(i) Let \(u = 1 + 3 \cos^2 x\). Then \(y = \frac{2}{3} \ln(u)\).

Using the chain rule, \(\frac{dy}{dx} = \frac{2}{3} \cdot \frac{1}{u} \cdot \frac{du}{dx}\).

We have \(\frac{du}{dx} = -6 \cos x \sin x = -3 \sin(2x)\).

Thus, \(\frac{dy}{dx} = \frac{2}{3} \cdot \frac{-3 \sin(2x)}{1 + 3 \cos^2 x}\).

Using \(\sin(2x) = \frac{2 \tan x}{1 + \tan^2 x}\) and \(\cos^2 x = \frac{1}{1 + \tan^2 x}\), we get:

\(\frac{dy}{dx} = \frac{-4 \tan x}{4 + \tan^2 x}\).

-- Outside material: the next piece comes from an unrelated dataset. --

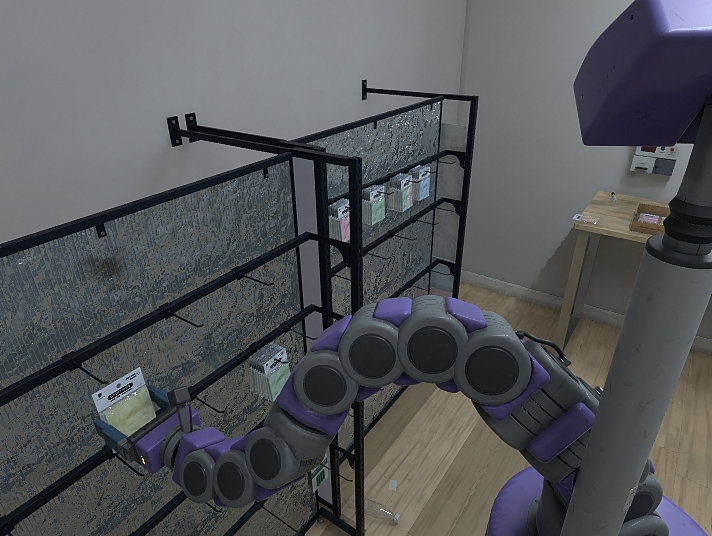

(ii) Set \(\frac{dy}{dx} = -1\):

\(\frac{-4 \tan x}{4 + \tan^2 x} = -1\).

Solving, \(4 \tan x = 4 + \tan^2 x\).

\(\tan^2 x - 4 \tan x + 4 = 0\).

Solving the quadratic equation, \(\tan x = 2 \pm \sqrt{0} = 2\).

Thus, \(x = \arctan(2) \approx 1.11\).